А теперь девчонки скучной
Домогаюсь, бедный гений.
Зеркало! Ну что за рожа!
Кудрей словно кот наплакал.
Нет зубов. Обвисла кожа.
(Зеркало роняет на пол.)
Вовремя сойти со сцены
Не желаем, не умеем.
Все Венеры и Елены
Изменяют нам с лакеем.
Видимость важнее сути,
Ибо нет другой приманки
Для великосветской суки
И для нищей оборванки.
Старость хуже, чем увечье.
Довело меня до точки
Страшное противоречье
Существа и оболочки…
Жить на этом свете стоит
Только в молодости. Даже
Если беден, глуп, нестоек,
Старость – ничего нет гаже!
Господи! Убей сначала
Наши страсти, наши жажды!
Неужели смерти мало,
Что ты нас караешь дважды?
Юный дух! Страстей порывы!
Ненасытные желанья!
Почему еще вы живы
На пороге умиранья?..
Неужели так, без спора,
Кончилась моя карьера?..
Каталина! Каталина!
(Входит Череп Командора.)
Череп
Здравствуй, кабальеро!
Сорок лет в песке и прахе
Я валялся в бездорожье…
Дон Жуан
(отпрянув в страхе).
Матерь божья! Матерь божья!
Кто ты?
Череп
Помнишь Анну?
Дон Жуан
Какая Анна?
Ах, не та ли из Толедо?
Ах, не та ли из Гренады?
Или та, что постоянно
Распевала серенады?
Помню, как мы с ней певали
В эти дивные недели!
Как она теперь?

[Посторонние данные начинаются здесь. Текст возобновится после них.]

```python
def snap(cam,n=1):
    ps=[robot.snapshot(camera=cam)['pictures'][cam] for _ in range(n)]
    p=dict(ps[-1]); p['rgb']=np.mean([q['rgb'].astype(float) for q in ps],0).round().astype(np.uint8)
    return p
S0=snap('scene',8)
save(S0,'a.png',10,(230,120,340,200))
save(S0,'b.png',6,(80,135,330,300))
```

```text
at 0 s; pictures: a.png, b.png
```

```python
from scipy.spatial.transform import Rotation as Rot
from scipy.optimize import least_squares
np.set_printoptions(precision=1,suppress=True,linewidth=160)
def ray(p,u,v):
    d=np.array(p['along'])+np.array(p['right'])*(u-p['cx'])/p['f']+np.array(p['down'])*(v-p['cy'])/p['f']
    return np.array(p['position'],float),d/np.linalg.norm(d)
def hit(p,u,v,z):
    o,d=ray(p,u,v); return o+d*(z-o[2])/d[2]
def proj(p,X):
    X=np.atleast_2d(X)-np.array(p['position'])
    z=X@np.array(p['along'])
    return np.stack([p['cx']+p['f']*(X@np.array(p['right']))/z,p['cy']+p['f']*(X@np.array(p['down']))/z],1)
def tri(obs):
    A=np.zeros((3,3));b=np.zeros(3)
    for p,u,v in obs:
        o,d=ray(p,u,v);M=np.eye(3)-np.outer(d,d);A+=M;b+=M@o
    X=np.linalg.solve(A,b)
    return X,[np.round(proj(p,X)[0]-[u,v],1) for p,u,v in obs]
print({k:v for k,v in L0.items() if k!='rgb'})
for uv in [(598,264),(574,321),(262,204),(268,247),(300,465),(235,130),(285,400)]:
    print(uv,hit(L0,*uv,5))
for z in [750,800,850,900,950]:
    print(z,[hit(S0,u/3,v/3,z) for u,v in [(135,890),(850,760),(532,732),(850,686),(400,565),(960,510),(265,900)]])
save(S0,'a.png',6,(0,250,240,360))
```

Жива ли?
Ах, о чем я, в самом деле!..
Что-то там с ее супругом
Приключилось ненароком.
Череп
Я не за расплатой.
Судит пусть тебя предвечный.
Расплатился ты утратой
Юности своей беспечной.
Старый череп Командора,
Я пришел злорадства ради,
Ибо скоро, очень скоро,
Ляжем мы в одной ограде;
Ибо скоро, очень скоро,
Ляжем рано средь тумана —
Старый череп Командора,
Старый череп Дон Жуана.
Дон Жуан
(смеясь)
Всего лишь!
Мстишь за старую интрижку?
Или впрямь ты мне мирволишь?
Иль пугаешь, как мальчишку?
Мне не страшно. На дуэли
Мог я сгинуть для забавы.
А теперь скрипят, как двери,
Старые мои суставы…
Череп
Смерть принять – не шлюху
Обнимать. А ты, презренный,
Дон Жуан
Я жизни тленной
Отдал все. И сей блаженный
Сон мне будет легче пуху.
Ни о чем жалеть не стоит,
Ни о чем не стоит помнить…
Череп
Крот могилу роет…
Собирайся. Скоро полночь.
Дон Жуан
Я все растратил,
Что дано мне было богом.
А теперь пойдем, приятель,
Ляжем в логове убогом.
И не будем медлить боле!..
Но скажи мне, Череп, что там —
За углом, за поворотом,
Там – за гранью?..
Череп
Что там?
Тьма без времени и воли…
«Я стал теперь зависим от погоды…»
Я стал теперь зависим от погоды,
Как некогда зависел от страстей.
Напоминает прежние походы
Ломота, гуд, бессонница костей.
Вот здесь в плече болота Лодвы ноют,
И мгинской стужей руку мне свело,
Осколок Склобы ногу беспокоит,
А что-то прочно вглубь меня вошло.
И ночью будит, и томит незримо,
И будоражит, не смыкая глаз.
И уж ничто не пролетает мимо,
А, словно пуля, задевает нас.
1960
«А вот и старость подошла…»
А вот и старость подошла
На цыпочках. Глаза прикрыла
Мои ладонями. Спросила:
– Кто я? – Не мог я угадать.
Она сказала:
– Я могила.
Она была так молода,
Что вовсе страшной не казалась.
Она беспечно улыбалась.
Переспросил:
– Ты старость?
– Да.
Александр Межиров1923–2009
«Все приходит слишком поздно…»
Все приходит слишком поздно,
И поэтому оно
Так безвкусно, пресно, постно,
Временем охлаждено.
Слишком поздно – даже слава,
Даже деньги на счету,
Ибо сердце бьется слабо,
Чуя бренность и тщету.
А когда-то был безвестен,
Голоден, свободен, честен,
Презирал высокий слог,
Жил, не следуя канонам, —
Ибо все, что суждено нам,
Вовремя приходит, в срок.
Булат Окуджава1924–1997
«К старости косточки стали болеть…»
К старости косточки стали болеть,
старая рана нет-нет и заноет.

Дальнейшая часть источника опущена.